On eclipse morning, there was some residual cirrus cloud at first contact (start of partial phase), which seemed to dissipate as the eclipse progressed.
Wearing our protective solar glasses, we watch the partially eclipsed Sun prior to totality.

My equipment is set up in the foreground. A Nikon D750 DSLR camera with a AF-S Nikkor 35mm f/1.8 lens is on the left, and my second Nikon D750 is attached to a Meade 4" f/10 Schmidt-Cassegrain telescope on the right.

I had planned and practiced a series of detailed images and videos with the two cameras for the eclipse. But I should have known that using two new DSLR cameras would have been a challenge. As it turned out, the initial partial shots worked well, but I missed the start of totality because I couldn't do a last-minute focus adjustment on the telescope. Then I realized that the Nikon-lens combination wasn't shooting at the proper exposure. By the time I figured out all the problems, I had 44 seconds of totality remaining. I had a quick look through the binoculars and started some photographs through the telescope. I took only a few pictures before the diamond ring signalled the end of totality. Because I couldn't do a final focus adjustment, my telescope pictures were not precisely focused. My images of the diffuse corona, such as the one at the top of this page, still looked pretty good.
For planning purposes prior to the eclipse, individual snapshots of the partial phase generated with SkyMap Pro 9 were merged in Photoshop CC. Compare with the actual results below.

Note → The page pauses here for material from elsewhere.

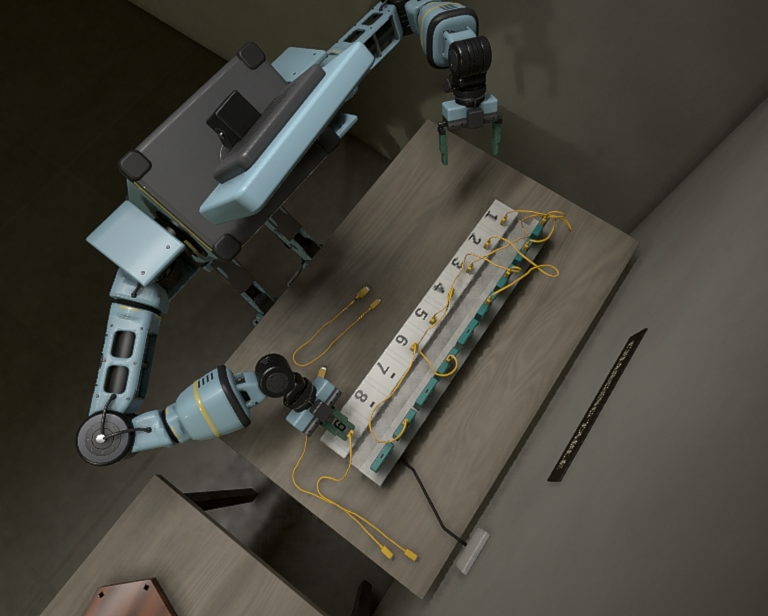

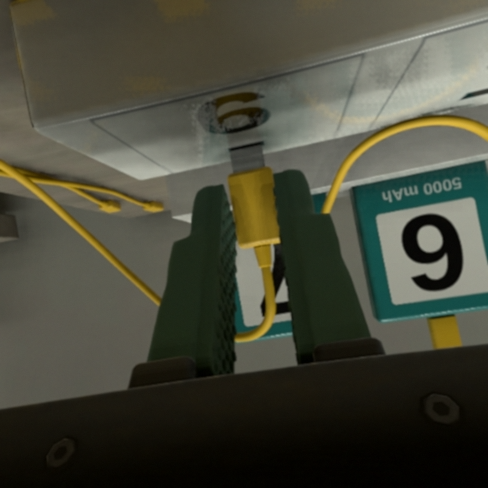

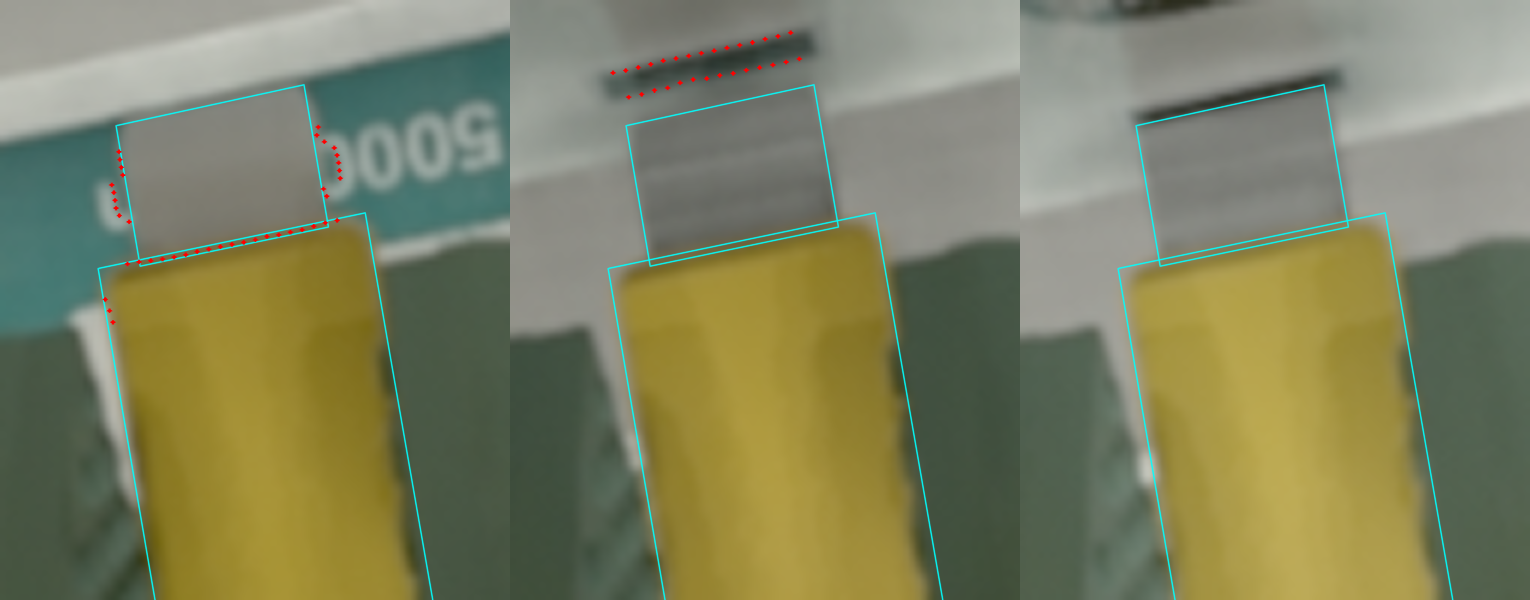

A composite image of totality (without a solar filter) and a series of the partially eclipsed Sun with a solar filter, taken every five minutes. I used a Nikon D750 DSLR camera with a AF-S Nikkor 35mm f/1.8 lens. The individual image files were merged in Photoshop CC.

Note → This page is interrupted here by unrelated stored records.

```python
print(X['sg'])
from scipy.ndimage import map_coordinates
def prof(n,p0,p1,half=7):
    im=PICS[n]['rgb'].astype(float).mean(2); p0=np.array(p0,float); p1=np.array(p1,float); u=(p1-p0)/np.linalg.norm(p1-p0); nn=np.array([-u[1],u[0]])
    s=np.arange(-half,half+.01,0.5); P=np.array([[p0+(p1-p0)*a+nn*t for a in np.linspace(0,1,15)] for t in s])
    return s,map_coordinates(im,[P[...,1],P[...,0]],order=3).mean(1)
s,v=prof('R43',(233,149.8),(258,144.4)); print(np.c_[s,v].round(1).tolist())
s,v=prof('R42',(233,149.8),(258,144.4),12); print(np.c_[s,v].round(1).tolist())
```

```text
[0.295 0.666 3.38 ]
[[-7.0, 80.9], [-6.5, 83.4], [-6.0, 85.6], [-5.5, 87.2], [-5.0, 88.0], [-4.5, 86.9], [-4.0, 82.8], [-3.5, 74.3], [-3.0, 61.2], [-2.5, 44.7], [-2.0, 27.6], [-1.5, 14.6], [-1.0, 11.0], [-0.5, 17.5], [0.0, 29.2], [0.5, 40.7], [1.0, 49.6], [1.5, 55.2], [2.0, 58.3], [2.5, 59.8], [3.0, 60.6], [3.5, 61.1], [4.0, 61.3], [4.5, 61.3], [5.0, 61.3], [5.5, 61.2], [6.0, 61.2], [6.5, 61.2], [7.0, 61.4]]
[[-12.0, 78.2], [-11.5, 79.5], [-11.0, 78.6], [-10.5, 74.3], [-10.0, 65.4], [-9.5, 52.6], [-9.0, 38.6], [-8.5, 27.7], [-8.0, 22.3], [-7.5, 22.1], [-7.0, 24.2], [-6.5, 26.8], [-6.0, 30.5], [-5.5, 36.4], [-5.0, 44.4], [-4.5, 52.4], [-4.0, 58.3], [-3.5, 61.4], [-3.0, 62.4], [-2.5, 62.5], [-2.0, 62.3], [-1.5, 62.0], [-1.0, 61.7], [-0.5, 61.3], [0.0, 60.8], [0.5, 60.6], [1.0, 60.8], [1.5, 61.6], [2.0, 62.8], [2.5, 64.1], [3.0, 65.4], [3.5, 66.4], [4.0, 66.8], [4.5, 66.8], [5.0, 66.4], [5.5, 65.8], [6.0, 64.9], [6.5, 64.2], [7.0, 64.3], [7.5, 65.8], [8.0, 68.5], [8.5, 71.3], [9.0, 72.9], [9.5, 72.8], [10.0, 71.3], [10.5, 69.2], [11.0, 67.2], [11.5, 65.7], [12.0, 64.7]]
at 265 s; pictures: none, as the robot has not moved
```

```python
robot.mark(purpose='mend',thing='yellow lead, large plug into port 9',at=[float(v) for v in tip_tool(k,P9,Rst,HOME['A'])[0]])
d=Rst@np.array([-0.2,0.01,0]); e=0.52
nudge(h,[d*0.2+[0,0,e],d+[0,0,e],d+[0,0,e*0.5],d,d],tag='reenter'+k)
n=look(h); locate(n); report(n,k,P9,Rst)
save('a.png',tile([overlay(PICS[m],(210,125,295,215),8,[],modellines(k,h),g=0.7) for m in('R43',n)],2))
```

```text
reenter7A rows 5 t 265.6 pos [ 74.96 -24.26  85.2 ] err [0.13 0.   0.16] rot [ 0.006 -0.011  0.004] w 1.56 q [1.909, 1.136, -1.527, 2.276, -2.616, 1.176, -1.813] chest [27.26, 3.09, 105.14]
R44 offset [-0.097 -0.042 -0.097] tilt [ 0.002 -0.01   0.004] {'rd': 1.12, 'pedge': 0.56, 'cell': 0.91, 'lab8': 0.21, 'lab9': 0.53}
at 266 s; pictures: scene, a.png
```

A video created in Photoshop CC from a series of images taken every second shows the end of totality. Notice how the Moon's shadow moves to the lower left corner of the frame as it continues eastward. This time-lapse sequence is ten times faster than it actually happened.

As the sky brightened, it became clear that there was very faint cirrus around the Sun, but it didn't affect the view of the corona.

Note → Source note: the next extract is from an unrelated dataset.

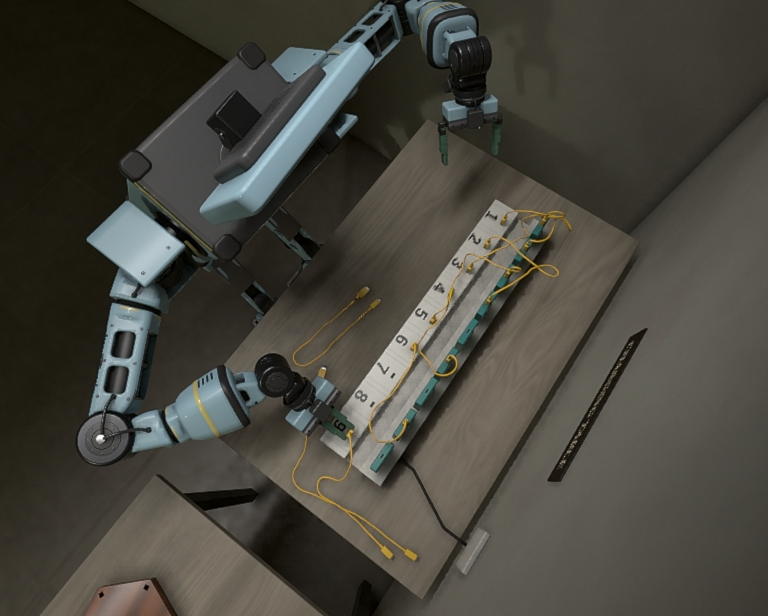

Click on the control buttons to replay the video. Choose full-screen if your browser/player supports it.

A gallery of photographs taken with my Meade 4" f/10 Schmidt-Cassegrain telescope and a Nikon D750 DSLR camera. The partial shots were taken every five minutes. The last two photographs show the corona and the diamond ring at the end of totality.

Three short exposures through the telescope near the end of totality reveal the inner corona, the emergence of the chromosphere, and several prominences.

While I was disappointed that I didn't capture all the videos and photographs that I had hoped for, I was happy with what I ended up with. The digital files allowed me to process and combine images to produce some interesting displays.

As soon as an eclipse has ended, plans are already being made for the next one. Total solar eclipses occur fairly frequently somewhere on the earth, but they tend to be in remote areas. Perhaps the next reasonable opportunity to observe totality will occur on April 8, 2024, when an eclipse occurs along a path from Mazatlan, Mexico, through Texas to Maine and extending into southeastern Canada. Weather prospects in Texas are favorable, so with a bit of luck Blythe and I hope to meet up with the Moon's shadow once again.
The April 8, 2024 eclipse will sweep across central Texas. This hand-drawn plot from 1979 also includes the 1994 annular eclipse (upper left) and the 2045 total eclipse (upper right).
A modern recomputation of the April 8, 2024 eclipse has a small west shift compared to the 1979 results, due to an improvement in our understanding of the Earth's irregular rotation.

The umbral shadow is shown at the time of maximum eclipse in Dallas, Texas.